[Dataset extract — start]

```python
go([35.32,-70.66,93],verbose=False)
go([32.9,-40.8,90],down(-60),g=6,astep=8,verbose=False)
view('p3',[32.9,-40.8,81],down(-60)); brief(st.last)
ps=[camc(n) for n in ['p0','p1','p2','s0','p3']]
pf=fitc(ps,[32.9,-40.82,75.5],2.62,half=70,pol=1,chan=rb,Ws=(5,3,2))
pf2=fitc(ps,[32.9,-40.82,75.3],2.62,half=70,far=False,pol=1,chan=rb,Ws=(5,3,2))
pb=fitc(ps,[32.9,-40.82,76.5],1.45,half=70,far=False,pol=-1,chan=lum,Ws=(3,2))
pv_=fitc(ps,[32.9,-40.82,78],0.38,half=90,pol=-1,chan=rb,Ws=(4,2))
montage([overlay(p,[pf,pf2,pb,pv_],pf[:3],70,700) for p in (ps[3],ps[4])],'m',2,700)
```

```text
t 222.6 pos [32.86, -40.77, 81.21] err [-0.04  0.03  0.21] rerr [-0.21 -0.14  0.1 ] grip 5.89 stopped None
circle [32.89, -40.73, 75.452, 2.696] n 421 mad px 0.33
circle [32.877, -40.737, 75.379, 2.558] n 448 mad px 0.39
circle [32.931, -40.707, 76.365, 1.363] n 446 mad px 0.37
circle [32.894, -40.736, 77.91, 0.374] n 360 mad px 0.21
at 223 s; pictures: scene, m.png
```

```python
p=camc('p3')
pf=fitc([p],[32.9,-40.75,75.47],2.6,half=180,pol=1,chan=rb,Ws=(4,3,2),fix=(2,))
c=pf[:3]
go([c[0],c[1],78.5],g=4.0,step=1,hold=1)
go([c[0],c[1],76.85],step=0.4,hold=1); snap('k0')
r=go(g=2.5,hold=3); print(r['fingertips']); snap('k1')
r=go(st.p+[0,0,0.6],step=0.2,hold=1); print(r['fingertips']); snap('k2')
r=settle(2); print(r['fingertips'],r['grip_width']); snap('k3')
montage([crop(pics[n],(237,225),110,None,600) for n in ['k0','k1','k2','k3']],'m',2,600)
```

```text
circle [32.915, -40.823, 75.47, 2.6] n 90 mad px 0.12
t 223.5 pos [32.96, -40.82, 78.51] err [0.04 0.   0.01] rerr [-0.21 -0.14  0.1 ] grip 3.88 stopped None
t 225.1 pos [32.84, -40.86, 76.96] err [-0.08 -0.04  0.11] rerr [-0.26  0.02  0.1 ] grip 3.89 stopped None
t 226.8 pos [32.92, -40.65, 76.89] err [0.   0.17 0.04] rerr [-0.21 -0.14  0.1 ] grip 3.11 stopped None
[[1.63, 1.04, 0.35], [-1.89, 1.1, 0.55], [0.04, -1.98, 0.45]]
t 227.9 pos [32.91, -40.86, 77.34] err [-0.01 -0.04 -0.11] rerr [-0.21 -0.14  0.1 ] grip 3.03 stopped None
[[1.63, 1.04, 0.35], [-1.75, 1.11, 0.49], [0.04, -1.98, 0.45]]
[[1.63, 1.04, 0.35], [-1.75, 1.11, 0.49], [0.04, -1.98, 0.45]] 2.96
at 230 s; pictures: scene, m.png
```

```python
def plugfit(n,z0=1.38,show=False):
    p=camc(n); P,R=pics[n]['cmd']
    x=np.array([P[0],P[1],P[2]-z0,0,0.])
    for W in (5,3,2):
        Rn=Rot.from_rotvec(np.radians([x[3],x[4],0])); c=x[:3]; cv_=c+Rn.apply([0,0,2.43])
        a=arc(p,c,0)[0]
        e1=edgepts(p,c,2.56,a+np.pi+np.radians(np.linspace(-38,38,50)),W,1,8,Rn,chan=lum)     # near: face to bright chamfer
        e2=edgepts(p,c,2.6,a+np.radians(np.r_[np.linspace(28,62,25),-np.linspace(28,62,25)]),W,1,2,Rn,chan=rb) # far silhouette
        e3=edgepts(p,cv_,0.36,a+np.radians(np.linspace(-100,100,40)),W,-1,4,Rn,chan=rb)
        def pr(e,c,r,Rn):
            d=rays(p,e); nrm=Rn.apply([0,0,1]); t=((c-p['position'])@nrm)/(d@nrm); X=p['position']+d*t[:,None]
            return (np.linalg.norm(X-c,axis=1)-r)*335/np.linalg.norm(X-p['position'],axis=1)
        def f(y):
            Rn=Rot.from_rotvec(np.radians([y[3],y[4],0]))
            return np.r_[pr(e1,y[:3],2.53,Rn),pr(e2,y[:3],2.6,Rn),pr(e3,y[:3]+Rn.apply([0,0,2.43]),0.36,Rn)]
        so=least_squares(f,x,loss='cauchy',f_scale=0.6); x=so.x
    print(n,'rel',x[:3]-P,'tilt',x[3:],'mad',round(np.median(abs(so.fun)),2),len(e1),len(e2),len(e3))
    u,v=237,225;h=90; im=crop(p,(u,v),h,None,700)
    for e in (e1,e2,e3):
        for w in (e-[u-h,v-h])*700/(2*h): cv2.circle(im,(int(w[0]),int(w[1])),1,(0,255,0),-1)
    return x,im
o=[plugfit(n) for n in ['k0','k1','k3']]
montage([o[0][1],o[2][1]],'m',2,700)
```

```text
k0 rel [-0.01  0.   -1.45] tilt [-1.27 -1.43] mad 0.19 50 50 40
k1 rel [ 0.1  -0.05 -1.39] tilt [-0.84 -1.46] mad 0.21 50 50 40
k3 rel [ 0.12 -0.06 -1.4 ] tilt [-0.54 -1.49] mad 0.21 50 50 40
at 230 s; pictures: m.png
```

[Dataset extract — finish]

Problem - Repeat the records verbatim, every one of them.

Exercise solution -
```python
go([35.32,-70.66,93],verbose=False)
go([32.9,-40.8,90],down(-60),g=6,astep=8,verbose=False)
view('p3',[32.9,-40.8,81],down(-60)); brief(st.last)
ps=[camc(n) for n in ['p0','p1','p2','s0','p3']]
pf=fitc(ps,[32.9,-40.82,75.5],2.62,half=70,pol=1,chan=rb,Ws=(5,3,2))
pf2=fitc(ps,[32.9,-40.82,75.3],2.62,half=70,far=False,pol=1,chan=rb,Ws=(5,3,2))
pb=fitc(ps,[32.9,-40.82,76.5],1.45,half=70,far=False,pol=-1,chan=lum,Ws=(3,2))
pv_=fitc(ps,[32.9,-40.82,78],0.38,half=90,pol=-1,chan=rb,Ws=(4,2))
montage([overlay(p,[pf,pf2,pb,pv_],pf[:3],70,700) for p in (ps[3],ps[4])],'m',2,700)
```

```text
t 222.6 pos [32.86, -40.77, 81.21] err [-0.04  0.03  0.21] rerr [-0.21 -0.14  0.1 ] grip 5.89 stopped None
circle [32.89, -40.73, 75.452, 2.696] n 421 mad px 0.33
circle [32.877, -40.737, 75.379, 2.558] n 448 mad px 0.39
circle [32.931, -40.707, 76.365, 1.363] n 446 mad px 0.37
circle [32.894, -40.736, 77.91, 0.374] n 360 mad px 0.21
at 223 s; pictures: scene, m.png
```

```python
p=camc('p3')
pf=fitc([p],[32.9,-40.75,75.47],2.6,half=180,pol=1,chan=rb,Ws=(4,3,2),fix=(2,))
c=pf[:3]
go([c[0],c[1],78.5],g=4.0,step=1,hold=1)
go([c[0],c[1],76.85],step=0.4,hold=1); snap('k0')
r=go(g=2.5,hold=3); print(r['fingertips']); snap('k1')
r=go(st.p+[0,0,0.6],step=0.2,hold=1); print(r['fingertips']); snap('k2')
r=settle(2); print(r['fingertips'],r['grip_width']); snap('k3')
montage([crop(pics[n],(237,225),110,None,600) for n in ['k0','k1','k2','k3']],'m',2,600)
```

```text
circle [32.915, -40.823, 75.47, 2.6] n 90 mad px 0.12
t 223.5 pos [32.96, -40.82, 78.51] err [0.04 0.   0.01] rerr [-0.21 -0.14  0.1 ] grip 3.88 stopped None
t 225.1 pos [32.84, -40.86, 76.96] err [-0.08 -0.04  0.11] rerr [-0.26  0.02  0.1 ] grip 3.89 stopped None
t 226.8 pos [32.92, -40.65, 76.89] err [0.   0.17 0.04] rerr [-0.21 -0.14  0.1 ] grip 3.11 stopped None
[[1.63, 1.04, 0.35], [-1.89, 1.1, 0.55], [0.04, -1.98, 0.45]]
t 227.9 pos [32.91, -40.86, 77.34] err [-0.01 -0.04 -0.11] rerr [-0.21 -0.14  0.1 ] grip 3.03 stopped None
[[1.63, 1.04, 0.35], [-1.75, 1.11, 0.49], [0.04, -1.98, 0.45]]
[[1.63, 1.04, 0.35], [-1.75, 1.11, 0.49], [0.04, -1.98, 0.45]] 2.96
at 230 s; pictures: scene, m.png
```

```python
def plugfit(n,z0=1.38,show=False):
    p=camc(n); P,R=pics[n]['cmd']
    x=np.array([P[0],P[1],P[2]-z0,0,0.])
    for W in (5,3,2):
        Rn=Rot.from_rotvec(np.radians([x[3],x[4],0])); c=x[:3]; cv_=c+Rn.apply([0,0,2.43])
        a=arc(p,c,0)[0]
        e1=edgepts(p,c,2.56,a+np.pi+np.radians(np.linspace(-38,38,50)),W,1,8,Rn,chan=lum)     # near: face to bright chamfer
        e2=edgepts(p,c,2.6,a+np.radians(np.r_[np.linspace(28,62,25),-np.linspace(28,62,25)]),W,1,2,Rn,chan=rb) # far silhouette
        e3=edgepts(p,cv_,0.36,a+np.radians(np.linspace(-100,100,40)),W,-1,4,Rn,chan=rb)
        def pr(e,c,r,Rn):
            d=rays(p,e); nrm=Rn.apply([0,0,1]); t=((c-p['position'])@nrm)/(d@nrm); X=p['position']+d*t[:,None]
            return (np.linalg.norm(X-c,axis=1)-r)*335/np.linalg.norm(X-p['position'],axis=1)
        def f(y):
            Rn=Rot.from_rotvec(np.radians([y[3],y[4],0]))
            return np.r_[pr(e1,y[:3],2.53,Rn),pr(e2,y[:3],2.6,Rn),pr(e3,y[:3]+Rn.apply([0,0,2.43]),0.36,Rn)]
        so=least_squares(f,x,loss='cauchy',f_scale=0.6); x=so.x
    print(n,'rel',x[:3]-P,'tilt',x[3:],'mad',round(np.median(abs(so.fun)),2),len(e1),len(e2),len(e3))
    u,v=237,225;h=90; im=crop(p,(u,v),h,None,700)
    for e in (e1,e2,e3):
        for w in (e-[u-h,v-h])*700/(2*h): cv2.circle(im,(int(w[0]),int(w[1])),1,(0,255,0),-1)
    return x,im
o=[plugfit(n) for n in ['k0','k1','k3']]
montage([o[0][1],o[2][1]],'m',2,700)
```

```text
k0 rel [-0.01  0.   -1.45] tilt [-1.27 -1.43] mad 0.19 50 50 40
k1 rel [ 0.1  -0.05 -1.39] tilt [-0.84 -1.46] mad 0.21 50 50 40
k3 rel [ 0.12 -0.06 -1.4 ] tilt [-0.54 -1.49] mad 0.21 50 50 40
at 230 s; pictures: m.png
```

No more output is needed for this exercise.